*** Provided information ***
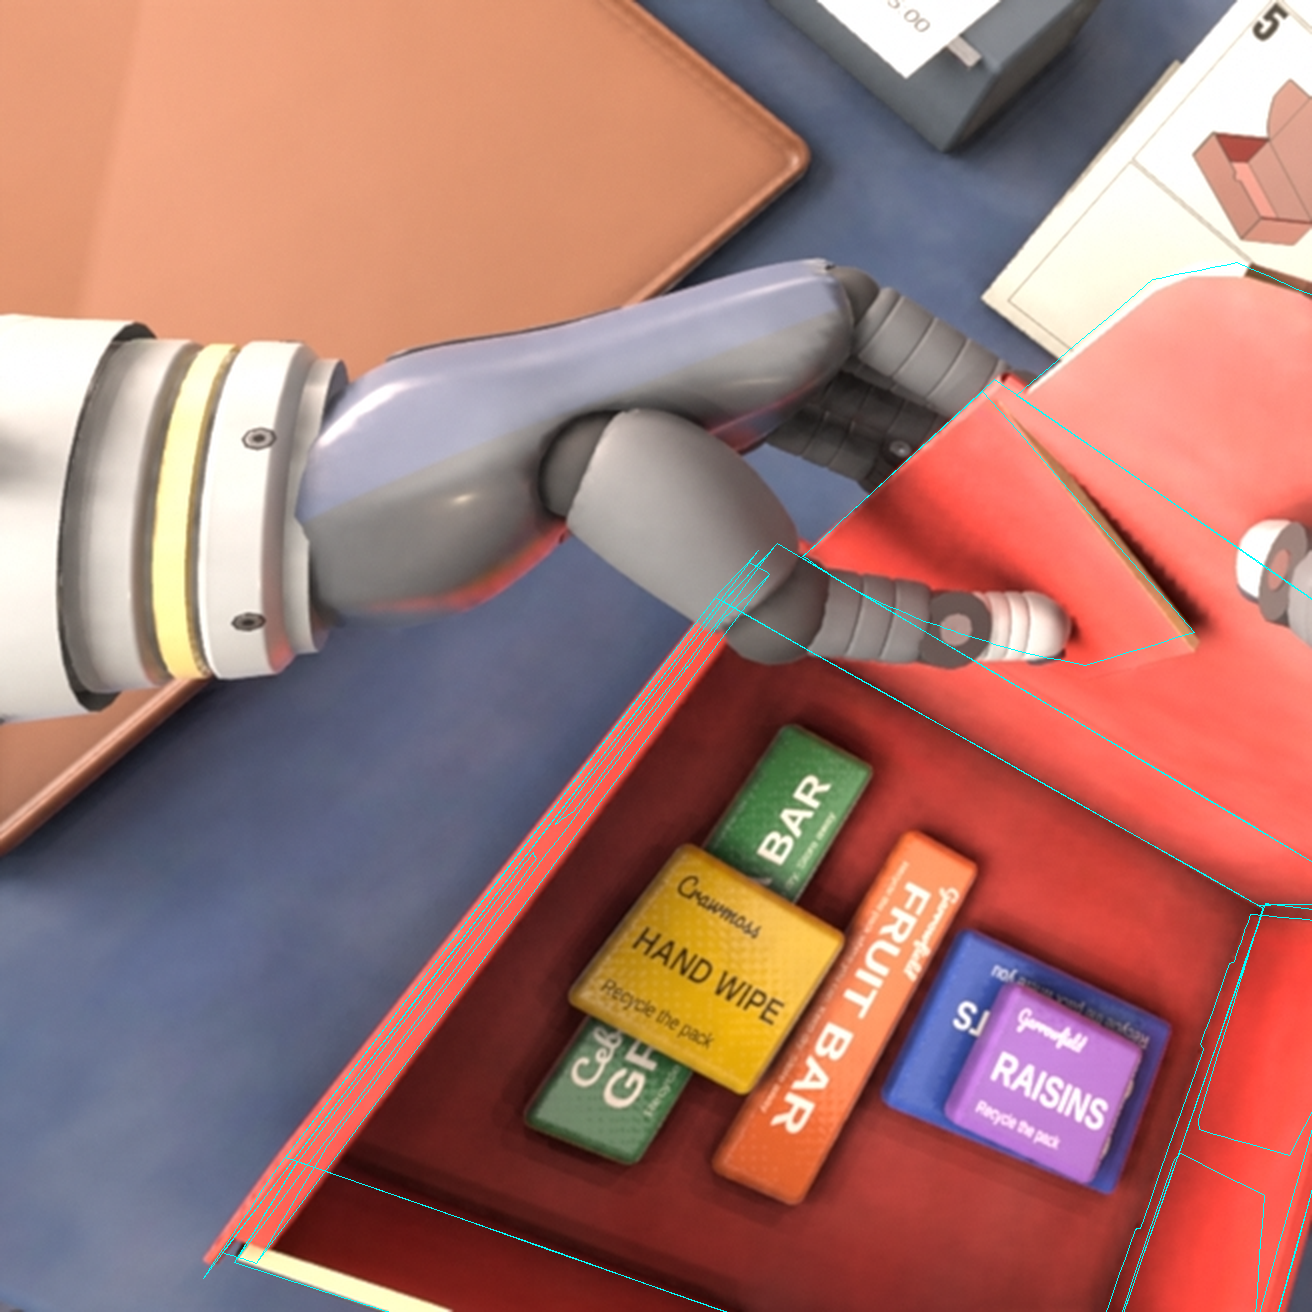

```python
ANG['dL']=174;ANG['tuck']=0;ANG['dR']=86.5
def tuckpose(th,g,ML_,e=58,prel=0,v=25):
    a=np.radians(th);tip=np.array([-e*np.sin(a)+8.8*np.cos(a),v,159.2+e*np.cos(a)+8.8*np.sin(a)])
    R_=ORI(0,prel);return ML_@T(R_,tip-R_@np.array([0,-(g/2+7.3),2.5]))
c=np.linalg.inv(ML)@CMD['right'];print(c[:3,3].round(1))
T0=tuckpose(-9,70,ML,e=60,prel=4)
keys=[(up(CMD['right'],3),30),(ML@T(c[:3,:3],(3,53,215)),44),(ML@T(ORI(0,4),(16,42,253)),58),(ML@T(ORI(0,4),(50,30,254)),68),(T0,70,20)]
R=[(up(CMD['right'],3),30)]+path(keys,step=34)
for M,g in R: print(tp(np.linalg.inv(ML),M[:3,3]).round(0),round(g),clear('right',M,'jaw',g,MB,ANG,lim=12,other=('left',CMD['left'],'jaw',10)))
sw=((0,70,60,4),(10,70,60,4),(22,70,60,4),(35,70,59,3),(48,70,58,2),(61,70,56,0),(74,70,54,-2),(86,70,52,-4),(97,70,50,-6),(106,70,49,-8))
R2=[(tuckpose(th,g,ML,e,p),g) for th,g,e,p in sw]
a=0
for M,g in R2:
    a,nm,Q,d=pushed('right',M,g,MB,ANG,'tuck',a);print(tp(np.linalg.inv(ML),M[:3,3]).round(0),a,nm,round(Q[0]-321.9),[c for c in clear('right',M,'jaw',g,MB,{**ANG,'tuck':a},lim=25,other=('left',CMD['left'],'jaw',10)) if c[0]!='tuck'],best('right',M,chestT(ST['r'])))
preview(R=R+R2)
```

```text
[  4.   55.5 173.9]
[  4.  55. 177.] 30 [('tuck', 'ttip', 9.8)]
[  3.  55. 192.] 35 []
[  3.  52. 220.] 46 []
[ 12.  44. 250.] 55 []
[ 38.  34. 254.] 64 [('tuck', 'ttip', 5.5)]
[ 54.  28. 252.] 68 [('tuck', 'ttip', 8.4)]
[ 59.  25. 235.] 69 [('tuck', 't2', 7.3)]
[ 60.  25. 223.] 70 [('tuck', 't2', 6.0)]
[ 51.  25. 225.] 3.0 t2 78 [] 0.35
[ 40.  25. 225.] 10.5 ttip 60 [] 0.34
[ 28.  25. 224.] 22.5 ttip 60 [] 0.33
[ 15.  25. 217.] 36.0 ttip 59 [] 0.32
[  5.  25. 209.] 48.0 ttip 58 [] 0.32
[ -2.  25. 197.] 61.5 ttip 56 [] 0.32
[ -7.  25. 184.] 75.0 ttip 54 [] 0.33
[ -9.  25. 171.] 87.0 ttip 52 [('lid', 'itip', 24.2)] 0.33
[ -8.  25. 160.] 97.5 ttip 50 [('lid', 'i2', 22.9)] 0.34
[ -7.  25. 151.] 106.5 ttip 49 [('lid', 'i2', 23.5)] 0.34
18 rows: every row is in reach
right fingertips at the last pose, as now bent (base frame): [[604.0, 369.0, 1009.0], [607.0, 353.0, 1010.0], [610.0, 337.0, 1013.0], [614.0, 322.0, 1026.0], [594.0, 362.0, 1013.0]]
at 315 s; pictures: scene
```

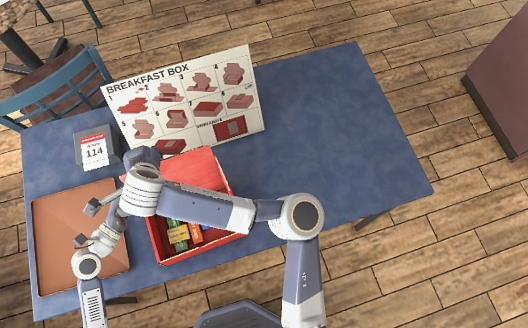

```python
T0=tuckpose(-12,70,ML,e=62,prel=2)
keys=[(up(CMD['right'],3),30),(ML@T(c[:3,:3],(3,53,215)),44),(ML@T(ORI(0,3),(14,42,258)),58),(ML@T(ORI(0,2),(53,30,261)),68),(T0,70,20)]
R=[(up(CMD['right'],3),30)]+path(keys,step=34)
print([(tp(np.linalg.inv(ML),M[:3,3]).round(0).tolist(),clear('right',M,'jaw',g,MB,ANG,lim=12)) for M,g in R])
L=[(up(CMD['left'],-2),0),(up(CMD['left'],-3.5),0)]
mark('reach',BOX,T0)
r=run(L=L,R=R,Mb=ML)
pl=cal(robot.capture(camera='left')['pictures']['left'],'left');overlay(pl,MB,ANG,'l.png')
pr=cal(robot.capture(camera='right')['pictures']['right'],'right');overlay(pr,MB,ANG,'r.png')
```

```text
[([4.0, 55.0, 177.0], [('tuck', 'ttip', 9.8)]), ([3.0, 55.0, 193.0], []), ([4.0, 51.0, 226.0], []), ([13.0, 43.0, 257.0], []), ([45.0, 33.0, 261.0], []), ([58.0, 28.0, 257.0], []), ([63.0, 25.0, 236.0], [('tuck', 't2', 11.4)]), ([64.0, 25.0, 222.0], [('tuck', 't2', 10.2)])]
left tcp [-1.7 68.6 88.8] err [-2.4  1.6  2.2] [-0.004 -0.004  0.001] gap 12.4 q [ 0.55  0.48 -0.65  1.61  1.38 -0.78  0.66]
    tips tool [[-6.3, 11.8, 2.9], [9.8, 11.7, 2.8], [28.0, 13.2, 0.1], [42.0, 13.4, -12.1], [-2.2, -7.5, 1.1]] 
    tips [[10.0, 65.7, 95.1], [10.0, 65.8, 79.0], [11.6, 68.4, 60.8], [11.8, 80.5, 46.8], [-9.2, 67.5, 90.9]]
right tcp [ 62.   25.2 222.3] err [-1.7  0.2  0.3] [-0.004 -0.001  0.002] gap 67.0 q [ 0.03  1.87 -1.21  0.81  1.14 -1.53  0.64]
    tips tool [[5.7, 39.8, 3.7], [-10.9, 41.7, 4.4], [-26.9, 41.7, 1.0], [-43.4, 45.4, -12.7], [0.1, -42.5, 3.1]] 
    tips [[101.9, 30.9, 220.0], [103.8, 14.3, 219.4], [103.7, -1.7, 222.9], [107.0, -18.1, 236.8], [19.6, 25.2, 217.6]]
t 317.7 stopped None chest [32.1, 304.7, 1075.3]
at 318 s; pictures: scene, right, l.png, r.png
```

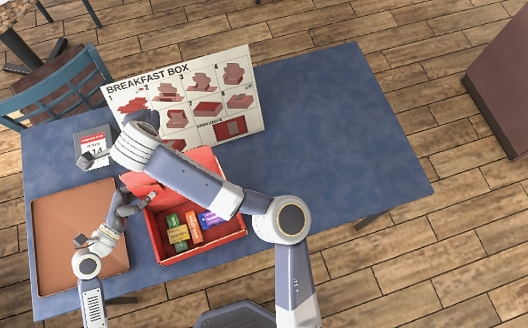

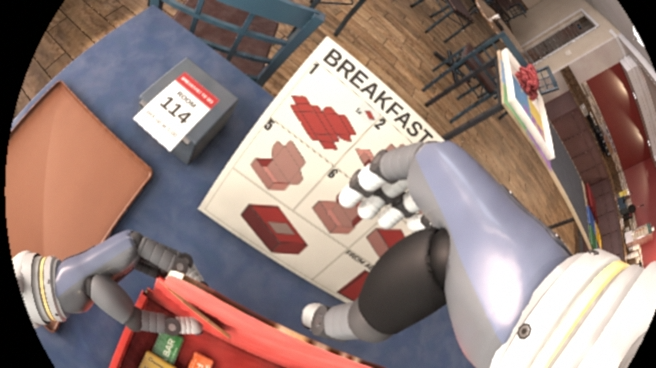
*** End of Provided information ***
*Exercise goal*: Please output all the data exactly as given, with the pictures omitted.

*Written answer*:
```python
ANG['dL']=174;ANG['tuck']=0;ANG['dR']=86.5
def tuckpose(th,g,ML_,e=58,prel=0,v=25):
    a=np.radians(th);tip=np.array([-e*np.sin(a)+8.8*np.cos(a),v,159.2+e*np.cos(a)+8.8*np.sin(a)])
    R_=ORI(0,prel);return ML_@T(R_,tip-R_@np.array([0,-(g/2+7.3),2.5]))
c=np.linalg.inv(ML)@CMD['right'];print(c[:3,3].round(1))
T0=tuckpose(-9,70,ML,e=60,prel=4)
keys=[(up(CMD['right'],3),30),(ML@T(c[:3,:3],(3,53,215)),44),(ML@T(ORI(0,4),(16,42,253)),58),(ML@T(ORI(0,4),(50,30,254)),68),(T0,70,20)]
R=[(up(CMD['right'],3),30)]+path(keys,step=34)
for M,g in R: print(tp(np.linalg.inv(ML),M[:3,3]).round(0),round(g),clear('right',M,'jaw',g,MB,ANG,lim=12,other=('left',CMD['left'],'jaw',10)))
sw=((0,70,60,4),(10,70,60,4),(22,70,60,4),(35,70,59,3),(48,70,58,2),(61,70,56,0),(74,70,54,-2),(86,70,52,-4),(97,70,50,-6),(106,70,49,-8))
R2=[(tuckpose(th,g,ML,e,p),g) for th,g,e,p in sw]
a=0
for M,g in R2:
    a,nm,Q,d=pushed('right',M,g,MB,ANG,'tuck',a);print(tp(np.linalg.inv(ML),M[:3,3]).round(0),a,nm,round(Q[0]-321.9),[c for c in clear('right',M,'jaw',g,MB,{**ANG,'tuck':a},lim=25,other=('left',CMD['left'],'jaw',10)) if c[0]!='tuck'],best('right',M,chestT(ST['r'])))
preview(R=R+R2)
```

```text
[  4.   55.5 173.9]
[  4.  55. 177.] 30 [('tuck', 'ttip', 9.8)]
[  3.  55. 192.] 35 []
[  3.  52. 220.] 46 []
[ 12.  44. 250.] 55 []
[ 38.  34. 254.] 64 [('tuck', 'ttip', 5.5)]
[ 54.  28. 252.] 68 [('tuck', 'ttip', 8.4)]
[ 59.  25. 235.] 69 [('tuck', 't2', 7.3)]
[ 60.  25. 223.] 70 [('tuck', 't2', 6.0)]
[ 51.  25. 225.] 3.0 t2 78 [] 0.35
[ 40.  25. 225.] 10.5 ttip 60 [] 0.34
[ 28.  25. 224.] 22.5 ttip 60 [] 0.33
[ 15.  25. 217.] 36.0 ttip 59 [] 0.32
[  5.  25. 209.] 48.0 ttip 58 [] 0.32
[ -2.  25. 197.] 61.5 ttip 56 [] 0.32
[ -7.  25. 184.] 75.0 ttip 54 [] 0.33
[ -9.  25. 171.] 87.0 ttip 52 [('lid', 'itip', 24.2)] 0.33
[ -8.  25. 160.] 97.5 ttip 50 [('lid', 'i2', 22.9)] 0.34
[ -7.  25. 151.] 106.5 ttip 49 [('lid', 'i2', 23.5)] 0.34
18 rows: every row is in reach
right fingertips at the last pose, as now bent (base frame): [[604.0, 369.0, 1009.0], [607.0, 353.0, 1010.0], [610.0, 337.0, 1013.0], [614.0, 322.0, 1026.0], [594.0, 362.0, 1013.0]]
at 315 s; pictures: scene
```


```python
T0=tuckpose(-12,70,ML,e=62,prel=2)
keys=[(up(CMD['right'],3),30),(ML@T(c[:3,:3],(3,53,215)),44),(ML@T(ORI(0,3),(14,42,258)),58),(ML@T(ORI(0,2),(53,30,261)),68),(T0,70,20)]
R=[(up(CMD['right'],3),30)]+path(keys,step=34)
print([(tp(np.linalg.inv(ML),M[:3,3]).round(0).tolist(),clear('right',M,'jaw',g,MB,ANG,lim=12)) for M,g in R])
L=[(up(CMD['left'],-2),0),(up(CMD['left'],-3.5),0)]
mark('reach',BOX,T0)
r=run(L=L,R=R,Mb=ML)
pl=cal(robot.capture(camera='left')['pictures']['left'],'left');overlay(pl,MB,ANG,'l.png')
pr=cal(robot.capture(camera='right')['pictures']['right'],'right');overlay(pr,MB,ANG,'r.png')
```

```text
[([4.0, 55.0, 177.0], [('tuck', 'ttip', 9.8)]), ([3.0, 55.0, 193.0], []), ([4.0, 51.0, 226.0], []), ([13.0, 43.0, 257.0], []), ([45.0, 33.0, 261.0], []), ([58.0, 28.0, 257.0], []), ([63.0, 25.0, 236.0], [('tuck', 't2', 11.4)]), ([64.0, 25.0, 222.0], [('tuck', 't2', 10.2)])]
left tcp [-1.7 68.6 88.8] err [-2.4  1.6  2.2] [-0.004 -0.004  0.001] gap 12.4 q [ 0.55  0.48 -0.65  1.61  1.38 -0.78  0.66]
    tips tool [[-6.3, 11.8, 2.9], [9.8, 11.7, 2.8], [28.0, 13.2, 0.1], [42.0, 13.4, -12.1], [-2.2, -7.5, 1.1]] 
    tips [[10.0, 65.7, 95.1], [10.0, 65.8, 79.0], [11.6, 68.4, 60.8], [11.8, 80.5, 46.8], [-9.2, 67.5, 90.9]]
right tcp [ 62.   25.2 222.3] err [-1.7  0.2  0.3] [-0.004 -0.001  0.002] gap 67.0 q [ 0.03  1.87 -1.21  0.81  1.14 -1.53  0.64]
    tips tool [[5.7, 39.8, 3.7], [-10.9, 41.7, 4.4], [-26.9, 41.7, 1.0], [-43.4, 45.4, -12.7], [0.1, -42.5, 3.1]] 
    tips [[101.9, 30.9, 220.0], [103.8, 14.3, 219.4], [103.7, -1.7, 222.9], [107.0, -18.1, 236.8], [19.6, 25.2, 217.6]]
t 317.7 stopped None chest [32.1, 304.7, 1075.3]
at 318 s; pictures: scene, right, l.png, r.png
```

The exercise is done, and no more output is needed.